EUROPEAN FIXED INCOME UPDATE: US and German paper diverges on account of trade updates and Trump comments on Powell
USTs: +4.5 ticks; 110.30
- USTs bid with markets encouraged by two primary inputs. 1) optimism around the trade war following more upbeat comments from US President Trump overnight, reporting yesterday suggesting that Treasury Secretary Bessent sees the current levels of tariffs on China as unsustainable and comms from the White House that it is nearing deals with China and India. 2) Comments by US President Trump overnight that whilst He wishes for the Fed to lower rates, he is not looking to fire Powell.
- For today's docket, focus will be on US PMI data and Fed speak from Goolsbee, Musalem, Waller, Hammack. On the former, whilst the data series is seen as second tier compared to ISM metrics, the release will be parsed for details over how the Trump trade war is impacting corporate America.
- On the supply front, a 2yr FRN is due at 16:30BST followed by a 5yr auction at 18:00BST and comes hot on the heels of yesterday's soft 2yr offering.
- Jun'25 contract has ventured as high as 111.00+ with the next resistance point coming from the 21st April peak @ 111.09. From a yield perspective, the US curve is bear-flattening (vs. the steepening seen during Monday's tumultuous session) with the US 10yr yield as low as 4.334% (vs. yesterday's 4.438% peak).
Bunds: -42 ticks; 131.53
- Bunds diverging from their US peers on account of the more encouraging risk tone and increased positivity on the trade front.
- From a data perspective, PMI metrics this morning from France, Germany and the Eurozone have all conformed to the same picture of beats on manufacturing, services and composite missed. The accompanying report noted "the Eurozone private sector saw output remain broadly stable in April". Note, there will be another round of data before the ECB's June policy announcement which is currently priced at 69% for a 25bps rate cut.
- ING notes that "the rates impact from data surprises can be quite asymmetrical, in the sense that downside surprises could trigger larger swings than vice versa".
- Looking ahead, 2035 Bund supply is due @ 10:30BST.
- Jun'25 Bunds briefly slipped below yesterday's low @ 131.46 before stabilising above the 131.50 mark. From a yield perspective, the 10yr has ventured as high as 2.847% but failed to launch a test of 2.5%.
Gilts: +25 ticks; 92.69
- Gilts diverging from European peers following the latest update from the DMO which saw it cut GBP 10.4bln from its planned sales of long-dated Gilts and increase sales of short Gilts by GBP 5.6bln.
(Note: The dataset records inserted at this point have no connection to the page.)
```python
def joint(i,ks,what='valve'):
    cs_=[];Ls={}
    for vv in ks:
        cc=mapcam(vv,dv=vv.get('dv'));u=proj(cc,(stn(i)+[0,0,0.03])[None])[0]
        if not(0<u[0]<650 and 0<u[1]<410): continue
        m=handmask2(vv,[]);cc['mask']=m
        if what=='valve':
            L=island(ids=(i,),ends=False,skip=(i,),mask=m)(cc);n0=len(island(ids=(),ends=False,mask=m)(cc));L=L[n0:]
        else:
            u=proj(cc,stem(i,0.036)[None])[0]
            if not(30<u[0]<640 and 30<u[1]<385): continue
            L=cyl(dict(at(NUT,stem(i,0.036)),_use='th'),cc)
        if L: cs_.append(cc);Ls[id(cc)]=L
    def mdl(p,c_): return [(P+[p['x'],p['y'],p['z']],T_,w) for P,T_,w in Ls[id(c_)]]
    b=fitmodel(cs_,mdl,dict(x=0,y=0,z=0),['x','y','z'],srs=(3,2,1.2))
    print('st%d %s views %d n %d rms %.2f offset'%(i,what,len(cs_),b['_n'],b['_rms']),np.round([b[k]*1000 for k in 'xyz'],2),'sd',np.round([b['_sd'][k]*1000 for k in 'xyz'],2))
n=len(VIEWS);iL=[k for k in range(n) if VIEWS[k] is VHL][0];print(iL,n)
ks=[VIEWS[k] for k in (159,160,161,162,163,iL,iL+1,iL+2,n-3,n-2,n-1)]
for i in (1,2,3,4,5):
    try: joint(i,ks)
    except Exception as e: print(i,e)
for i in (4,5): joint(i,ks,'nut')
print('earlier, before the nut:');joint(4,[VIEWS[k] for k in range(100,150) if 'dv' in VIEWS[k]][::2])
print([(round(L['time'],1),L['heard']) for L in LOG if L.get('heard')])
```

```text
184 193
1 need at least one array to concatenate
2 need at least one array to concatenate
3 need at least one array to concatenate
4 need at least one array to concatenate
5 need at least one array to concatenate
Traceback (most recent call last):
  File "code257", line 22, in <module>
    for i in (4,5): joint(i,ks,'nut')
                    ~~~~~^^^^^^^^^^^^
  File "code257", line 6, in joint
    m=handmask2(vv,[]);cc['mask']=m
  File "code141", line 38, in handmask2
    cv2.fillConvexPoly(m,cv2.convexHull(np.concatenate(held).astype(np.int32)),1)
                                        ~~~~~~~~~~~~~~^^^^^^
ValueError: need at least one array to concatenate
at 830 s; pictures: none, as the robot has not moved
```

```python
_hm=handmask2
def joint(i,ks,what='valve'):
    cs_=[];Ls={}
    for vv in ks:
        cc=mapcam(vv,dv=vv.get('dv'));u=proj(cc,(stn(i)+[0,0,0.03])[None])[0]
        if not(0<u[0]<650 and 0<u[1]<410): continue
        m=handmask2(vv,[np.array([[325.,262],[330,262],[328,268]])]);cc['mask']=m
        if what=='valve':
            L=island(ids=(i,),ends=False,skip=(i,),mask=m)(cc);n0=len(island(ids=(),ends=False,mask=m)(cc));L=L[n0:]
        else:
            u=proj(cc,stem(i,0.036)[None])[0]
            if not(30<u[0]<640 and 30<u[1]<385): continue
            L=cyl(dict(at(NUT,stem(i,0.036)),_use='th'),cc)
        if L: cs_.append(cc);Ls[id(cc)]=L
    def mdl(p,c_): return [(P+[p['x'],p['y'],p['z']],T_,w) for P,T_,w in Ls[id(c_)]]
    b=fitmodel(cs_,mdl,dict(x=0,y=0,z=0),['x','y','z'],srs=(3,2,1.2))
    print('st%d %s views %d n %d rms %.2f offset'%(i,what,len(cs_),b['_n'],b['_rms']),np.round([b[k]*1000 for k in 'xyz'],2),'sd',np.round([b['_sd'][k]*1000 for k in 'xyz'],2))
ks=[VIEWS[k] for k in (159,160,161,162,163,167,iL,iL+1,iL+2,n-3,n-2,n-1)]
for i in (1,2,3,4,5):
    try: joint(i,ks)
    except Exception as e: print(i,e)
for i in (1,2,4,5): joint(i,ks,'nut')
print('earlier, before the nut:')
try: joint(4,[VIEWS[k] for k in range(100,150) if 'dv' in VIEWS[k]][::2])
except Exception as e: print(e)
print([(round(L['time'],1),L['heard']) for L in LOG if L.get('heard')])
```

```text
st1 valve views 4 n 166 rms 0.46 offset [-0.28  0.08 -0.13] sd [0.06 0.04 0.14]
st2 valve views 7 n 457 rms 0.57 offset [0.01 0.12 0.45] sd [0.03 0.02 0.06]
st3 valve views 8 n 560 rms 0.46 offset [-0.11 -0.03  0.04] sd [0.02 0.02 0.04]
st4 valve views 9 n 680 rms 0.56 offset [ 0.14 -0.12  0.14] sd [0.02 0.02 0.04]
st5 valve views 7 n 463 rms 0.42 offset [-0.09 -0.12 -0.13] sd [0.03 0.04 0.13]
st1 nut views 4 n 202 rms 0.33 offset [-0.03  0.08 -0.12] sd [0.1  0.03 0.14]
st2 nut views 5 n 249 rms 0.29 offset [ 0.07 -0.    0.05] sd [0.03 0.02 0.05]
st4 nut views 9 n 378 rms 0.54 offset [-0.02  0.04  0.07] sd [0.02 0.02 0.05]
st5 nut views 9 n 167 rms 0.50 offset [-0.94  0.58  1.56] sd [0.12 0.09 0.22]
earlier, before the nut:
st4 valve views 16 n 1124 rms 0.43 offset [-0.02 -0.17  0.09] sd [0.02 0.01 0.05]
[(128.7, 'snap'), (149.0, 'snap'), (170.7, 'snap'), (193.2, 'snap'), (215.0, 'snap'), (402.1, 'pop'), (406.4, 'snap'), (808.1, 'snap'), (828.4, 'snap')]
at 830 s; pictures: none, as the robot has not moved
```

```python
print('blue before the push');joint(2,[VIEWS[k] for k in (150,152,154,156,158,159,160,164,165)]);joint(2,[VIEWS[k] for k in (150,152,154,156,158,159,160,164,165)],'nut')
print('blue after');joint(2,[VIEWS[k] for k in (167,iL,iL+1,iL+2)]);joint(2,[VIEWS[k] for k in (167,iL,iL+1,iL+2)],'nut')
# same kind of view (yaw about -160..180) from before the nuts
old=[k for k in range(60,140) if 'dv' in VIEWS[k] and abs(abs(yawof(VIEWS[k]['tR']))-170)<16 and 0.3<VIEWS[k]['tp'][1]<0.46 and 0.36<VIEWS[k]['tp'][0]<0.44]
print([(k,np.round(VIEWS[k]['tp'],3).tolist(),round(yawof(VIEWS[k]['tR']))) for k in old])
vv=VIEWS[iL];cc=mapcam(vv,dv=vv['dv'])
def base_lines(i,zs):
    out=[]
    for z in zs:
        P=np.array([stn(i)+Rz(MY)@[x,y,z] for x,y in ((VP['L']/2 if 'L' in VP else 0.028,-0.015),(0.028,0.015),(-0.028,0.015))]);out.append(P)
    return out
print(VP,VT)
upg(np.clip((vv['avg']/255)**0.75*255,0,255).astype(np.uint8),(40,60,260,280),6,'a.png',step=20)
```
- Upside was briefly extended following a soft outturn for UK PMI metrics which saw the services print unexpectedly slip into contractionary territory, dragging the composite reading with it. The accompanying report noted "“April’s fall in output was the largest recorded for nearly two and a half years, consistent with GDP declining at a quarterly rate of 0.3%, reflecting falling activity and demand across both manufacturing and services". Markets continue to fully price a BoE rate cut in May.
- Elsewhere, the latest public sector borrowing data saw the Treasury overshoot borrowing expectations by the market for a fourth month in a row, highlighting the fragile position of the nation's finances.
- Elsewhere, on the trade front, reports state that the US is preparing negotiating terms for UK trade talks and will aim for the UK to reduce its automotive tariff from 10% to 2.5%, while the US will also push the UK to relax rules on agricultural imports from the US.
- Jun'25 Gilts have been as high as 92.85 with little in the way of resistance until 93.00. From a yield perspective, the 10yr has bottomed out at 4.515%, failing to test 4.5% to the downside.